Why do so many people murder those they claim to love? Why do we call these murders “crimes of passion”?
Could it be that much of what we call romantic love is really the need to control someone else? And could it be that when most people profess love, they’re really saying, “I’m desperate for someone to love me. Will you be the one to love and accept me?”
Here’s the real question that’s been bothering me lately. Is love always ultimately selfish?
At heart, I’m a romantic, in both the narrow sense and the broad sense. I identify with the line in the Postal Service song called “Clark Gable” which says, “I want so badly to believe that there is truth, that love is real.” I’ve believed in love — and continued to believe in love — at times in my life when it didn’t make sense. I need love to be real. I need for someone who says “I love you” to mean that she loves and accepts me — as a person, the way I am, for better or worse — rather than it simply meaning, “I like the attention you’re giving me.”

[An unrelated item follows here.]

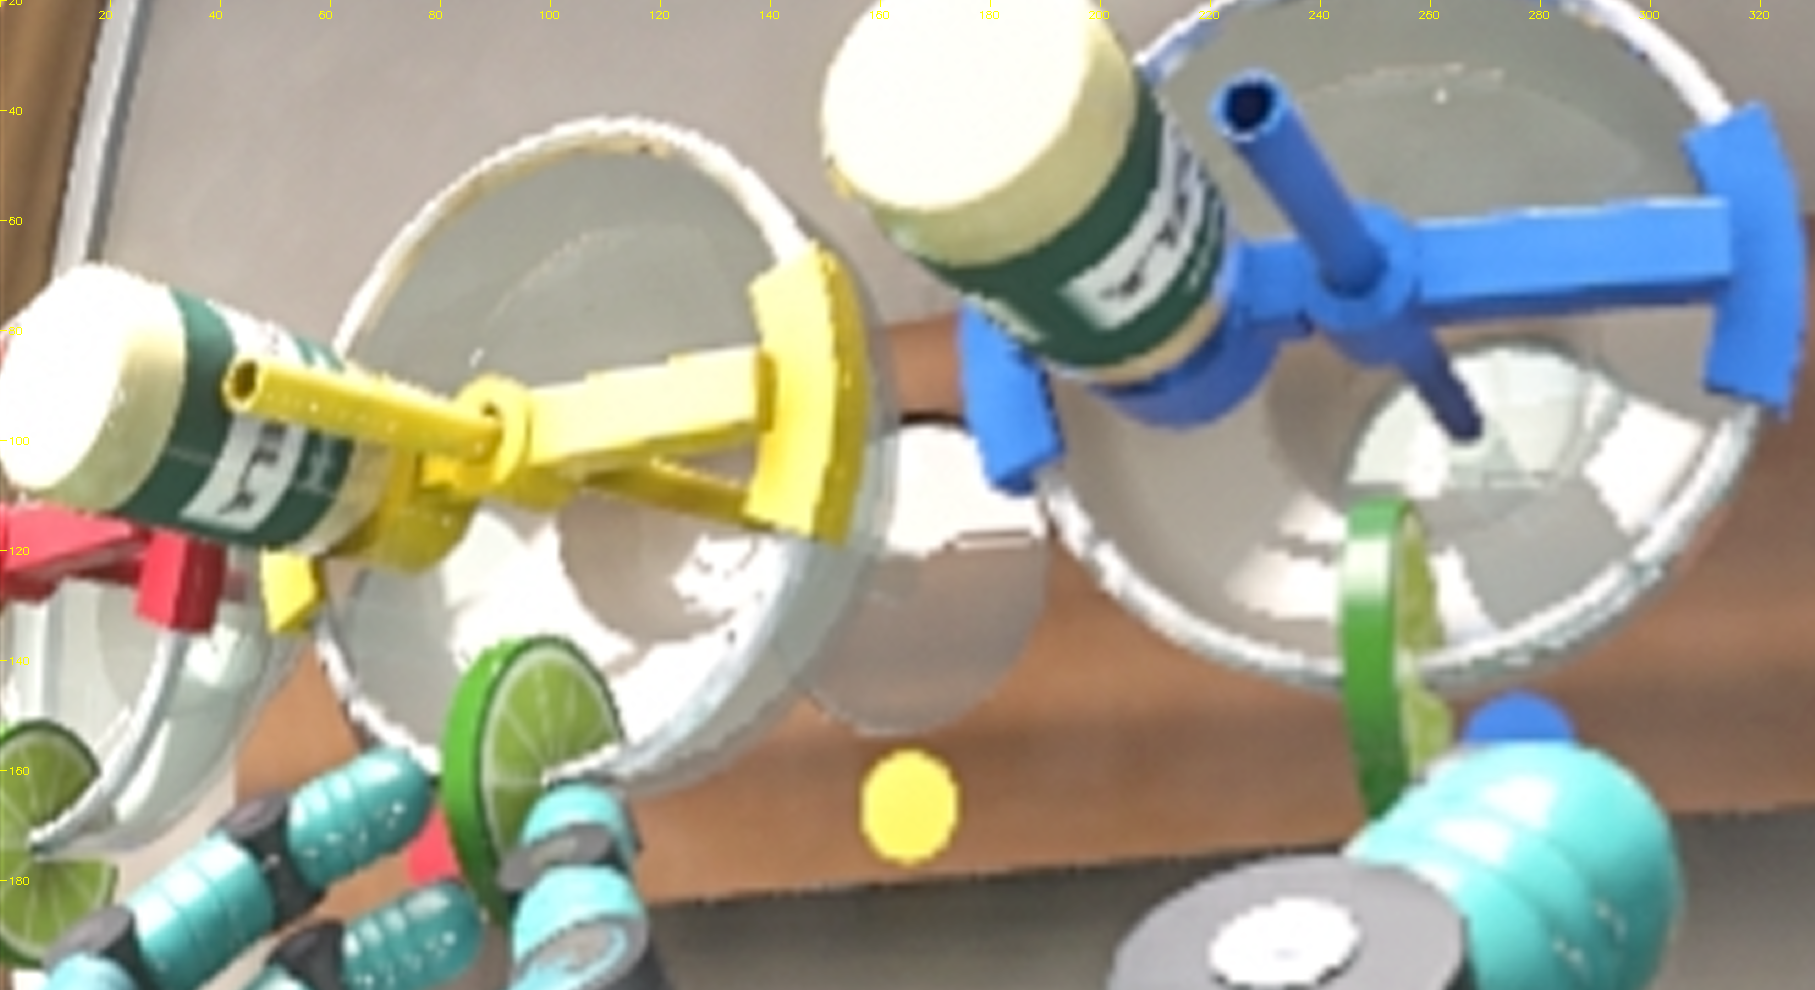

I’ve always ignored evidence to the contrary and made the conscious decision to believe in people who’ve said they love me, even when the evidence suggested otherwise. Am I idealistic in the good sense and just waiting for real love to triumph? Or am I in denial and setting myself up to be disappointed in people who are merely serving their own selfish purposes — for however long I meet their needs?
I don’t know, but the question has been haunting me.